Sat. Dec 28th, 2024

Farmworkers wear protective clothing while working in a field in the morning heat near Coachella, Calif., in July. Immigrants make up about two-thirds of the nation’s crop farmworkers, and states’ economies could be threatened under President-elect Donald Trump’s promise of mass deportations. (Mario Tama | Getty Images)

If President-elect Donald Trump follows through on his pledge to deport millions of immigrants, it could upend the economies of states where farming and other food-related industries are crucial – and where labor shortages abound.

Immigrants make up about two-thirds of the nation’s crop farmworkers, according to the U.S. Department of Labor, and roughly 2 in 5 of them are not legally authorized to work in the United States.

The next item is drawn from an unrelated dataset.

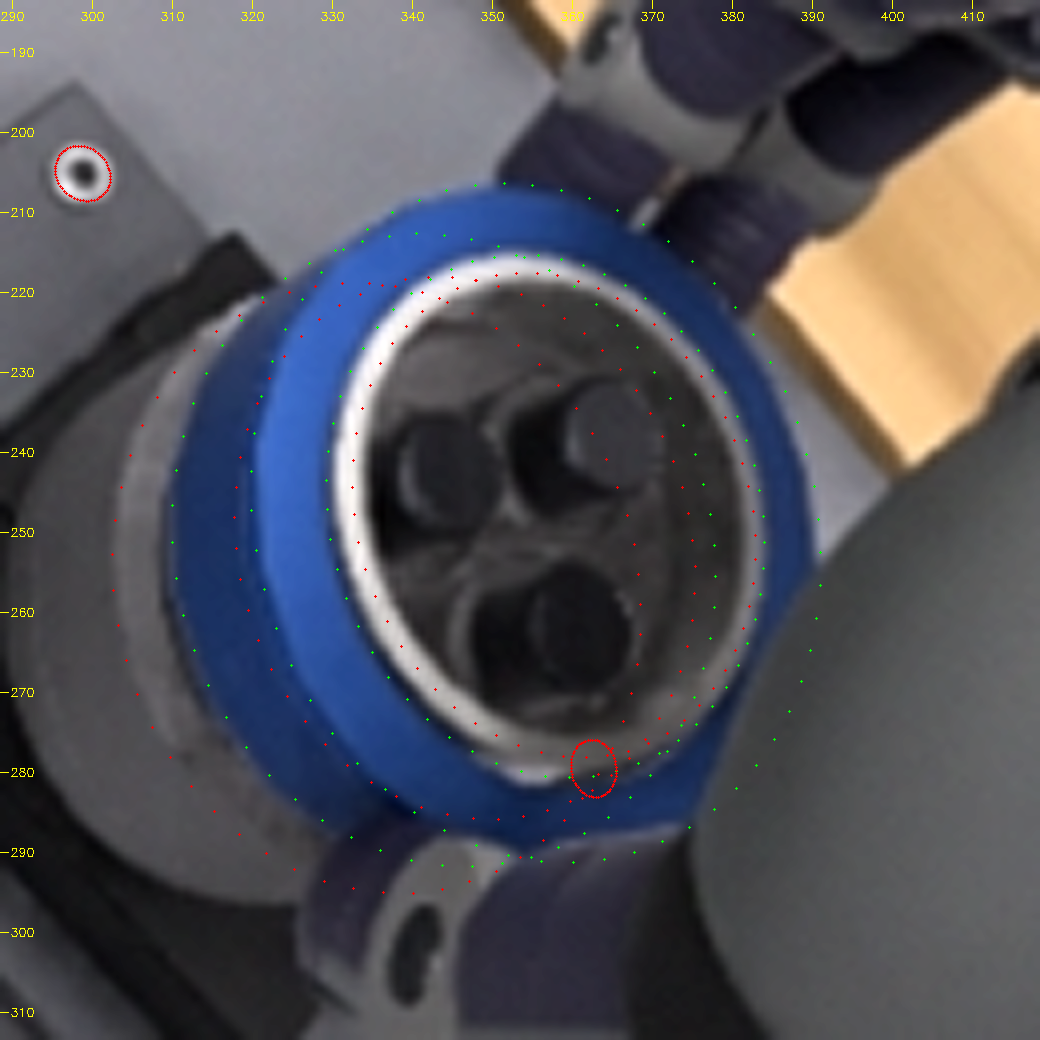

Agricultural industries such as meatpacking, dairy farms, and poultry and livestock farms also rely heavily on immigrants.

“We have five to six employees that do the work that nobody else will do. We wouldn’t survive without them,” said Bruce Lampman, who owns Lampman Dairy Farm, in Bruneau, Idaho. His farm, which has been in the family three decades, has 350 cows producing some 26,000 pounds of milk a day.

“My business and every agriculture business in the U.S. will be crippled if they want to get rid of everybody who does the work,” said Lampman, adding that his workers are worried about what’s to come.

Anita Alves Pena, a Colorado State University professor of economics who studies immigration, noted that many agricultural employers already can’t find enough laborers. Without farm subsidies or other protections to make up for the loss of immigrant workers, she said, the harm to state economies could be significant.

“Farmers across the country, producers in a lot of different parts, are often talking about labor shortages – and that’s even with the current status quo of having a fairly high percentage of unauthorized individuals in the workforce,” Pena said. “A policy like this, if it was not coupled with something else, would exacerbate that.”

Employers have a hard time hiring enough farm laborers because such workers generally are paid low wages for arduous work.

In addition to hiring immigrant laborers who are in the country illegally, agricultural employers rely on the federal H-2A visa program. H-2A visas usually are for seasonal work, often for about six to 10 months. However, they can be extended for up to three years before a worker must return to their home country.

Employers must pay H-2A workers a state-specific minimum wage and provide no-cost transportation and housing. Still, employers’ applications for H-2A visas have soared in the past 18 years, according to the U.S. Department of Agriculture, a trend reflecting the shortage of U.S.-born laborers willing to do the work. The number of H-2A positions has surged from just over 48,000 in 2005 to more than 378,000 in 2023.

But agricultural employers that operate year-round, such as poultry, dairy, and livestock producers, can’t use the seasonal visa to fill gaps, according to the USDA.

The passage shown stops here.